Силы покидали меня, в голове шумело, но я бежал; на пути попадалось всё больше и больше препятствий, и вот я споткнулся и упал, и снова встал, и слепо, словно загнанный зверь, побежал дальше. Мысль об Алисе вновь воодушевила меня. Я не пропаду и не покалечу её жизнь, я буду биться до конца. Отчаянным усилием я ухватился за верхний край стены. Карабкаясь, точно дикий кот, я взобрался на стену и почувствовал, как чья-то рука успела скользнуть по подошве ботинка. Я оказался на настоящей мощёной дороге и увидел впереди тусклый свет. Слепой и выдохшийся, я пробежал ещё немного, запнулся, повалился, снова поднялся, покрытый грязью и кровью.
— Halt la![6]
Эти слова прозвучали для меня, точно глас свыше. Казалось, яркий свет окутал меня, и я завопил от радости.

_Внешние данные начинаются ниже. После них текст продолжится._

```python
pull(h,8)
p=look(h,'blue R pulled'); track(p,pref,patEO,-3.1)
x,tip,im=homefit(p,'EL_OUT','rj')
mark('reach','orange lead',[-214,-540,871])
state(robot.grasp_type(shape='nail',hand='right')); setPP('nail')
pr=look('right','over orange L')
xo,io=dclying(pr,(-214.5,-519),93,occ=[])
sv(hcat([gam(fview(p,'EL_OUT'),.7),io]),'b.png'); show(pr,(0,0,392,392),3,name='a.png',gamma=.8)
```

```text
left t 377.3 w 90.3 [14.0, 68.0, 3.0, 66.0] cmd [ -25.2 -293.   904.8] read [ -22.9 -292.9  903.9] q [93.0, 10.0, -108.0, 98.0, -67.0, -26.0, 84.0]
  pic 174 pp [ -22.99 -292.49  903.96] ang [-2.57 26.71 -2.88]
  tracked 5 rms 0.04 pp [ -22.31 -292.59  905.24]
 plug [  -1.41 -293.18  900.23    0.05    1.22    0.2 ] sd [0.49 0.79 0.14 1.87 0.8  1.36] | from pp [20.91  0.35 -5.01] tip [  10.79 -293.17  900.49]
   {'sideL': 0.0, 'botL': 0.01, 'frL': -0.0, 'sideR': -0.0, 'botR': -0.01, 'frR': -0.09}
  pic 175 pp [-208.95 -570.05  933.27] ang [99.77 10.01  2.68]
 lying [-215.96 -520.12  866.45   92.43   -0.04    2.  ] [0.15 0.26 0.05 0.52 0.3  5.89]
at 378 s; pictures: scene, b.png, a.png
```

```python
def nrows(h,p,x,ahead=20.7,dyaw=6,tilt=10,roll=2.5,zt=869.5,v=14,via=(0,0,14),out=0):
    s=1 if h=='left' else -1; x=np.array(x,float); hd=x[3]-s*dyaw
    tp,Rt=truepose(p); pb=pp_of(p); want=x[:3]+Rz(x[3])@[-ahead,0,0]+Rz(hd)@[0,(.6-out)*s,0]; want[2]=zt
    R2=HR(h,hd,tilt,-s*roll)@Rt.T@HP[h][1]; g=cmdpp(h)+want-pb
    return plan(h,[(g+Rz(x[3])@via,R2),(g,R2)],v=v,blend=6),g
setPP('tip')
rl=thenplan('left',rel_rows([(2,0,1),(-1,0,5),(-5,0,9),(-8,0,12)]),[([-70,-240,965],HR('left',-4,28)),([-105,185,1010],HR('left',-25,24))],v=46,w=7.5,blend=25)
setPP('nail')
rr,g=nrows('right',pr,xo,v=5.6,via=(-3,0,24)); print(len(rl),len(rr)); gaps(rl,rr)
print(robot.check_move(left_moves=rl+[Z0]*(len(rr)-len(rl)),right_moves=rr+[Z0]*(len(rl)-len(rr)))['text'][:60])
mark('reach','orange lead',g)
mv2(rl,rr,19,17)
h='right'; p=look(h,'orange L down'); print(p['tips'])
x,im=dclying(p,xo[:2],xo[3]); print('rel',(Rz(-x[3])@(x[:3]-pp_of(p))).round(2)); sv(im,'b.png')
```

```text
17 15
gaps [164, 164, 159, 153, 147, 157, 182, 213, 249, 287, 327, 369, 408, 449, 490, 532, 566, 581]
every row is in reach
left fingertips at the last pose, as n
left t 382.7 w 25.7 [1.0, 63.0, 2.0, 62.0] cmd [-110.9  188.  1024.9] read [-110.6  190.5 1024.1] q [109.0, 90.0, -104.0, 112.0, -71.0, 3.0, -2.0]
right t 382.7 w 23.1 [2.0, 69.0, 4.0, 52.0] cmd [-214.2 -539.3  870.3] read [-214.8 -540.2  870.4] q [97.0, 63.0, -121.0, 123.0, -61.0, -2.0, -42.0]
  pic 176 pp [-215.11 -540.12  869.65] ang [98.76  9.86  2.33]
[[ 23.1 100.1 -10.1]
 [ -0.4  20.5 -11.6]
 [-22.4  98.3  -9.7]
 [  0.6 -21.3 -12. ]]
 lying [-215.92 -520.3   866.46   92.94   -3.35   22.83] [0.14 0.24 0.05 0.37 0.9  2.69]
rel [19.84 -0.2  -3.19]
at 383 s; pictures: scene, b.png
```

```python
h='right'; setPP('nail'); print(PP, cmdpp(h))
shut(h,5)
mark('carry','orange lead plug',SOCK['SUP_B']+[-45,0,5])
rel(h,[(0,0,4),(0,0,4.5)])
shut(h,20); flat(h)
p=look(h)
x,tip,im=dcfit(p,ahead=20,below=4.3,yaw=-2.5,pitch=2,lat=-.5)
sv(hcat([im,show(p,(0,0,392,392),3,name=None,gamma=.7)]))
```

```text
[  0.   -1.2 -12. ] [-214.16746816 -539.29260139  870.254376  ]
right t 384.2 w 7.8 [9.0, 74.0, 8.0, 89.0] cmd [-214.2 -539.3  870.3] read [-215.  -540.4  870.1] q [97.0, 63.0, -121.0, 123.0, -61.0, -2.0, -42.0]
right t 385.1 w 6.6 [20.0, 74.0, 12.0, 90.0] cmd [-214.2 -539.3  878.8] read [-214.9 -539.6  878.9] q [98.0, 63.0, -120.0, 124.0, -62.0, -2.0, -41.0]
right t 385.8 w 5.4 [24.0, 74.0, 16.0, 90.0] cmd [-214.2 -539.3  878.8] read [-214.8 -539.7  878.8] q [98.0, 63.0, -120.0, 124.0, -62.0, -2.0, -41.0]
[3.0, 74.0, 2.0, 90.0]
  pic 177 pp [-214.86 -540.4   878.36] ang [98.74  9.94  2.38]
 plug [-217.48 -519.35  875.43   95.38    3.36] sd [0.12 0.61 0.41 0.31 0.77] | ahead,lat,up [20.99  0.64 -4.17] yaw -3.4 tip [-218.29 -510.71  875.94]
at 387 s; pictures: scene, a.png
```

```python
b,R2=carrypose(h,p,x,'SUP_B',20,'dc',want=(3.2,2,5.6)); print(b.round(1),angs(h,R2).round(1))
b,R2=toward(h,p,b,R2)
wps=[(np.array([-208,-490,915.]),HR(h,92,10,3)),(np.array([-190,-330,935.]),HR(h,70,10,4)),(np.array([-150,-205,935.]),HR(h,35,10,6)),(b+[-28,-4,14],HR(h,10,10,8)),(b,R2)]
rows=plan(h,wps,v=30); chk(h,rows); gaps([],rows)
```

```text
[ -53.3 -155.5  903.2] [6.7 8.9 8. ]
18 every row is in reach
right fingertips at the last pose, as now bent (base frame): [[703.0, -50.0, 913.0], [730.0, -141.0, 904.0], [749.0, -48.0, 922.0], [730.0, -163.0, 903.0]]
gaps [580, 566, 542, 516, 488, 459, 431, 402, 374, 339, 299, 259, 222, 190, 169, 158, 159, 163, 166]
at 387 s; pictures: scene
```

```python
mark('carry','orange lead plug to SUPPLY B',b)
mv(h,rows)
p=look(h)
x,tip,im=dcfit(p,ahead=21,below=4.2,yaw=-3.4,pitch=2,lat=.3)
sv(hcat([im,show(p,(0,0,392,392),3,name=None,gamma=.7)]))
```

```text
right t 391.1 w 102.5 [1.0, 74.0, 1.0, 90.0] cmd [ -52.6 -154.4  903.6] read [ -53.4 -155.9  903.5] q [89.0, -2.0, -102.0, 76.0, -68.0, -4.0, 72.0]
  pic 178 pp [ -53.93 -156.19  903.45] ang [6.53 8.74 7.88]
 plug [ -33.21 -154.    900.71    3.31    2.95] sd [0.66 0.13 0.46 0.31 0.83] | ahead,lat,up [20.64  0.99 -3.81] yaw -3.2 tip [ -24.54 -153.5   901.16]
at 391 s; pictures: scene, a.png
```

— Qui va la?[7] — кто-то взвёл курок, перед глазами блеснула сталь. Я инстинктивно остановился, хотя за спиной у меня раздавался топот преследователей.
Ещё пара слов, и из ворот хлынул, как мне представилось, целый поток красного и синего. Гвардия не дремала. Всё вокруг оказалось залито светом, сверкала сталь, щёлкали ружья, раздавались громкие отрывистые команды. Вконец измотанный, я повалился вперёд, и один из солдат подхватил меня. В ожидании страшной развязки я оглянулся и увидел, как несколько тёмных силуэтов растворились в ночи. Затем я, должно быть, потерял сознание. Пришёл в себя я уже в караульной. Мне дали бренди, и спустя некоторое время я оказался в состоянии коротко рассказать о случившемся. Словно из ниоткуда, как принято у парижских офицеров полиции, возник комиссар. Внимательно выслушав меня, он посовещался с дежурным офицером. Очевидно, их мнения совпали, так как вскоре меня спросили, готов ли я сопровождать их.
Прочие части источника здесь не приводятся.